Серапио недовольно поджал губы. Пусть он и не любил отца, а по большей части и ненавидел его и его снисходительность, но слышать, как о нем говорят как о дураке, а о матери как о бессердечной искусительнице, было неприятно. Он задумался, сколько в рассказе Поваге было выдумки и сколько правды.
– Твоя мать была очень красивой. – Голос Поваге стал мечтательным от воспоминаний. – Могущественной. Она обжигала своей свирепостью, Серапио. Она сметала людей одним своим присутствием. Ей было невозможно отказать в том, что она хотела, а хотела она тебя.
– Не меня, – возразил Серапио, вспомнив недавние слова Поваге. Сосуд.
Его новый наставник на мгновение замолчал.
– Ты хочешь, чтобы я заверил тебя, что она любила тебя, – тихо и незлобиво сказал он, – но я не могу. Саайя, которую я знал, была практичной, настроенной на месть, и только на месть.

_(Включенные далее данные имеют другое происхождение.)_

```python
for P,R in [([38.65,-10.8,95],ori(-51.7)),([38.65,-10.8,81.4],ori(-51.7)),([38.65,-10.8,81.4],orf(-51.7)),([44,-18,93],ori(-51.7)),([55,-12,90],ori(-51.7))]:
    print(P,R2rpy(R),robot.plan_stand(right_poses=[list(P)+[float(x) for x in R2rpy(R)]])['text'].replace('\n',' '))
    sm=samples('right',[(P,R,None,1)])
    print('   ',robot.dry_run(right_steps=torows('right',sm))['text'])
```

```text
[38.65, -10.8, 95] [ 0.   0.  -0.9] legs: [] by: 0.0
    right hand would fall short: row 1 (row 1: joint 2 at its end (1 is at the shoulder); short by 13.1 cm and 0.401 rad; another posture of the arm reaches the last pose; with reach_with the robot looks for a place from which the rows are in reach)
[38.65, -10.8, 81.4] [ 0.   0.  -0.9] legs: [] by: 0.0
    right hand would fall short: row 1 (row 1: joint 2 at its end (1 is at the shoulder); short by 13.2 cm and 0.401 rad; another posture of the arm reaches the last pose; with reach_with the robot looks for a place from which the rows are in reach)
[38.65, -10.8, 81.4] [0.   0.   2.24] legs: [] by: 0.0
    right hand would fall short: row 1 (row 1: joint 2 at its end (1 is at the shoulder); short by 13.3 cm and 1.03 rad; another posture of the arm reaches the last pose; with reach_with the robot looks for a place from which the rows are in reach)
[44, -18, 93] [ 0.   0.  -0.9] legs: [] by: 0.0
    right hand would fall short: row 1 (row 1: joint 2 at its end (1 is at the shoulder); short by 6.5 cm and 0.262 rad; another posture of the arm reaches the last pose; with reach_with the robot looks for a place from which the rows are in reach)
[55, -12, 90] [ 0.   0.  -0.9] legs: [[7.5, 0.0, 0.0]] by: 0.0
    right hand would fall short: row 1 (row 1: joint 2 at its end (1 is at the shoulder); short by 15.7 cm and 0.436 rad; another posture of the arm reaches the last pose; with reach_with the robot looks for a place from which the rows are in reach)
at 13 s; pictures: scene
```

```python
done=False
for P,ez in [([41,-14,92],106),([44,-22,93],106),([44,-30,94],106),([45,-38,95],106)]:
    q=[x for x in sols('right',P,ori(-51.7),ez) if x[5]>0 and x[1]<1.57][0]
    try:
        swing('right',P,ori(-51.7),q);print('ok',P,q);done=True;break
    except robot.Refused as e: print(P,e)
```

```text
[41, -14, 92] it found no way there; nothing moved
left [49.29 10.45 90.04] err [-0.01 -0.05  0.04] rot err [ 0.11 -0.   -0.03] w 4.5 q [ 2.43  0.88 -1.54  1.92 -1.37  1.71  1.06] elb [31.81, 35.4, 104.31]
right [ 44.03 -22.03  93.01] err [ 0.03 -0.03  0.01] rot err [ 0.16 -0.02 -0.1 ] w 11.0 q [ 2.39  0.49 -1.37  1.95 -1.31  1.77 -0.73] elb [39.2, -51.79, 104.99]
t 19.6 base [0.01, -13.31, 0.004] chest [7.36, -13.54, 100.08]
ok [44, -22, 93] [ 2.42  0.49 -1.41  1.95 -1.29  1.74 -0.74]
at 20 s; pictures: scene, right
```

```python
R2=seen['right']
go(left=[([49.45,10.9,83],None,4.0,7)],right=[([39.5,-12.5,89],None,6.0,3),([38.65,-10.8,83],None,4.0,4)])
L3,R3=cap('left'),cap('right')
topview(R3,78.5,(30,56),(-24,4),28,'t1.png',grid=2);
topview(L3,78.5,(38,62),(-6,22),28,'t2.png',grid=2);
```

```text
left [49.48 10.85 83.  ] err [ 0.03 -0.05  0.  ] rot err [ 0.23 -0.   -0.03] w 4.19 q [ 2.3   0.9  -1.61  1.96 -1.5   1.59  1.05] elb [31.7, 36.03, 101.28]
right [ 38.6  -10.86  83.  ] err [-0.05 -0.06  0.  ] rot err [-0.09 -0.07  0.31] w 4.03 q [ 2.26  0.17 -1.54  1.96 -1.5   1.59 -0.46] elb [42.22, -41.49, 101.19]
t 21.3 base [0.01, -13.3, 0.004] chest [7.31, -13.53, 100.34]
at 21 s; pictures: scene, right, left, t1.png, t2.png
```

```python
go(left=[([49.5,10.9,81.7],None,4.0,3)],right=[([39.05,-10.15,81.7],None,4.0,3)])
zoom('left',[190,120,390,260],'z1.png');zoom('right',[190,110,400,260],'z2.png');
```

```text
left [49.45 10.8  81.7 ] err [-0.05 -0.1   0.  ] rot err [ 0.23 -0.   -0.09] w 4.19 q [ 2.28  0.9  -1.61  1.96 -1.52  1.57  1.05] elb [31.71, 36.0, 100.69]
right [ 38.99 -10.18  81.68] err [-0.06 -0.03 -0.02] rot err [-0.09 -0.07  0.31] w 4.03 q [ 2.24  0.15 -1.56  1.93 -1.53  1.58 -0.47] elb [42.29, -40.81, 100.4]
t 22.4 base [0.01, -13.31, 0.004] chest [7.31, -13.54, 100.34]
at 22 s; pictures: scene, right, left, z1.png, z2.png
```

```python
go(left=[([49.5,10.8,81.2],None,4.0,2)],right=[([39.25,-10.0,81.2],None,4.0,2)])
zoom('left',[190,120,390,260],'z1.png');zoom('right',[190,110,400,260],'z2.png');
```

– Я знаю, она любила меня, – с вызовом бросил Серапио, вспомнив, как мать касалась его щеки, волос, какая любовь была в ее глазах, когда она выкрасила ему зубы в тот первый раз, когда наносила ему хааханы. – Какой бы изначально ни была цель моей матери, я знаю, что в конце концов она меня полюбила.
Взгляд Поваге стал настолько тяжелым, что его вес почти чувствовался. И больше всего это походило на жалость. Серапио это не нравилось.
– Ее смерть говорит об обратном. В конце концов, именно она была человеческой жертвой. Последним звеном в заклятьи. Хотя… – Голос Поваге звучал задумчиво. – Возможно, именно любовь к тебе сделала ее чары такими действенными, Одо Седох.
– Одо Седох. – Серапио повторил незнакомые слова, и ветер подхватил их, швырнул сквозь ветви деревьев, и вороны закричали, словно вторя ему в ответ, и все его тело словно распахнулось.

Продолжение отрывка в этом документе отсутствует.